Dans votre propre ménage vous contribuez beaucoup aux besoins de la famille notamment lors des fêtes…
Comme toute autre femme ou presque, nous dépensons forcément dans la vie de tous les jours. Il arrive qu’il n’y ait plus de gaz butane et pour ne pas perdre du temps à toujours demander, j’achète directement. C’est comme ça. Pour ce qui est du loyer, nous vivons dans un appartement, le gendarme, mon mari et moi. Et là aussi, tout le monde contribue. Pour ma vie familiale, ce n’est pas que je débourse de l’argent cash pour la ration alimentaire ou pour les besoins premiers, mais il m’arrive de régler certaines dépenses de moi-même sans même que mon mari ne soit au courant. Il faut aussi savoir que les charges de la maison familiale, c’est à moi de les gérer. Là aussi, mes frères contribuent et j’envoie l’argent à ma mère, au village, pour l’électricité, l’eau et le ravitaillement. C’est comme ça que nous nous organisons et comme je l’ai dit tantôt, les petites économies que je fais me permettent, durant les fêtes de donner le sourire à certains membres de ma famille et de me faire plaisir, aussi .
Vos frères ont été scolarisés : l’un est gendarme et l’autre est enseignant. Pourquoi vous vous ne l’avez pas été ?
Justement, je suis la seule qui n’ai pas été à l’école dans la famille. Je vivais, plus jeune, avec ma grand-mère et comme tous les enfants je n’aimais pas aller à l’école. Elle m’a alors appuyée dans cette décision et finalement je n’ai pas fait d’études. C’est une chose que je regrette puisqu’aujourd’hui ma situation aurait été certainement différente si j’avais été à l’école. Il faut dire que c’est le destin.

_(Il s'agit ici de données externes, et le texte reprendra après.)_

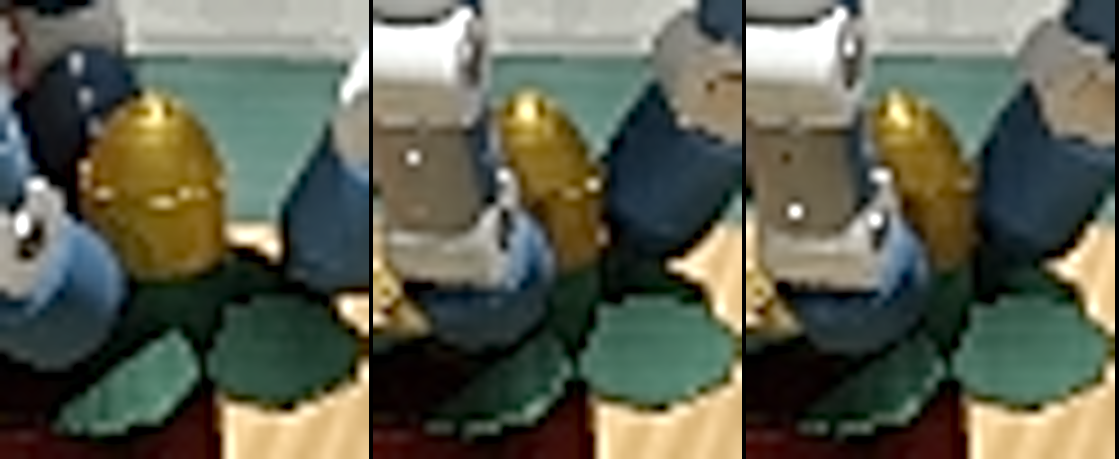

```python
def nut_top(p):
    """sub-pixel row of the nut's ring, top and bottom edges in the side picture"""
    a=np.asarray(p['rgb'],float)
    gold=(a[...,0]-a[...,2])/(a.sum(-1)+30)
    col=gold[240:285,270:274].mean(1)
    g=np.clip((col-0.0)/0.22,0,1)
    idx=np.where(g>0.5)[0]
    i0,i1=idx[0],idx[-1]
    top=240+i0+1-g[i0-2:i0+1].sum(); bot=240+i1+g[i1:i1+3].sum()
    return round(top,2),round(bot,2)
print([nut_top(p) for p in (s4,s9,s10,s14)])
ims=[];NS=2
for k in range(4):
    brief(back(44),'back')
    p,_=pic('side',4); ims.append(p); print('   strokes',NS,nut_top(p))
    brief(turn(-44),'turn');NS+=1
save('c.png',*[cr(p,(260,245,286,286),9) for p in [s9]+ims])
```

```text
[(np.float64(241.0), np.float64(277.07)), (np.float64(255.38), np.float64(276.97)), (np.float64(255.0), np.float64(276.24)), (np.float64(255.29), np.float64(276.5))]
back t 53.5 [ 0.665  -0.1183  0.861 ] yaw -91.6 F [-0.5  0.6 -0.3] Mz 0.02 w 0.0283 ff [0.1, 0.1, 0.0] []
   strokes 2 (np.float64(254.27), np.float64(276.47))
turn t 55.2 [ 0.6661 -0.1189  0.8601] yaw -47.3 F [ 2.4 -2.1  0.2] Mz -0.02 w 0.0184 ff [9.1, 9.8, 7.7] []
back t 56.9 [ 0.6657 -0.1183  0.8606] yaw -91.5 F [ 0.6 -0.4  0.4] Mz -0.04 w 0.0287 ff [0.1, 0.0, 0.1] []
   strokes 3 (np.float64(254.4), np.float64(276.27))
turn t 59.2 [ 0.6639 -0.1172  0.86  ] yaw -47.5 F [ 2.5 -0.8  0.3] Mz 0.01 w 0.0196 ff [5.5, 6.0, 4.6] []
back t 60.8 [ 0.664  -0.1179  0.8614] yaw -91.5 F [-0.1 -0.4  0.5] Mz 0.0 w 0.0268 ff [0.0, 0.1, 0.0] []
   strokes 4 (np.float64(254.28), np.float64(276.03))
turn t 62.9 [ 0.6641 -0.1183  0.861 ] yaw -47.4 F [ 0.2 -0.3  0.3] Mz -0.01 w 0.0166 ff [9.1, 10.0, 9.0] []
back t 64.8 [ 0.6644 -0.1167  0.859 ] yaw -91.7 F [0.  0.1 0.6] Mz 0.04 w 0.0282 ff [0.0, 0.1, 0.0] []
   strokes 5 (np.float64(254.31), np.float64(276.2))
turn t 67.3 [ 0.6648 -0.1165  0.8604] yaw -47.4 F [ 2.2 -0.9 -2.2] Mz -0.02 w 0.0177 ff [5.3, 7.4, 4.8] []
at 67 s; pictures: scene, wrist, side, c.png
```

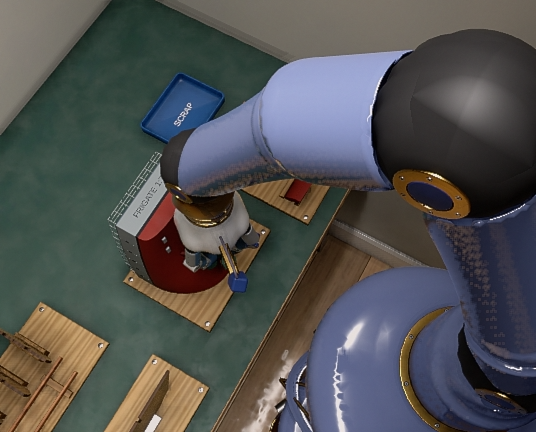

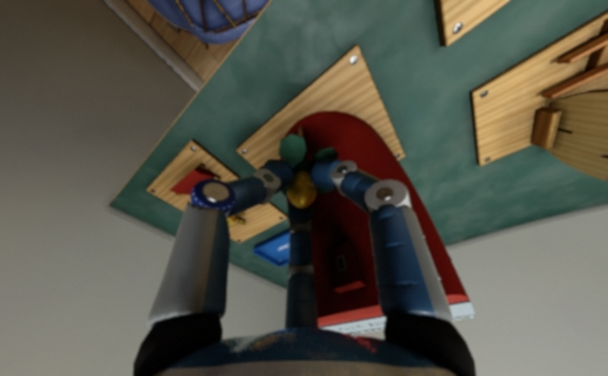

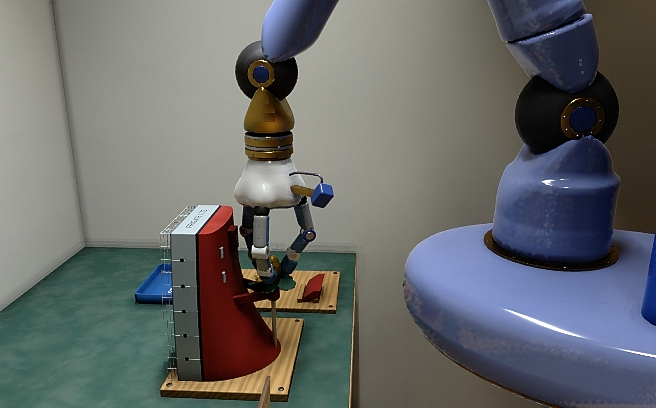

Dans votre travail, il y a aussi parfois des risques comme le harcèlement. Vous n’y avez pas échappé à cette horreur..
Je ne veux pas parler de cette page sombre de ma vie. Surtout que je ne suis plus là-bas et je ne veux pas dénigrer cette famille. C’était chez une de mes patronnes à Dieuppeul où j’ai passé 6 ans. Ce qui s’est passé c’est qu’un jour après mon service, je prenais mon bain et j’ai vu un de ses fils me regarder à travers l’autre partie des toilettes. J’étais choquée sur le coup. Ça a fait bruit et la mère en a eu vent. Mais au lieu de régler la situation avec son fils, elle s’en est prise à moi. J’ai alors demandé à partir, à arrêter de travailler là-bas, mais le reste de la famille s’y opposait. Je leur ai alors dit que je ne veux pas être pas être responsable de la division de leur famille. Ils étaient une famille soudée avant que je ne vienne donc que je parte fera moins de dégâts. C’est là qu’ils ont accepté de me laisser partir après cette histoire gênante.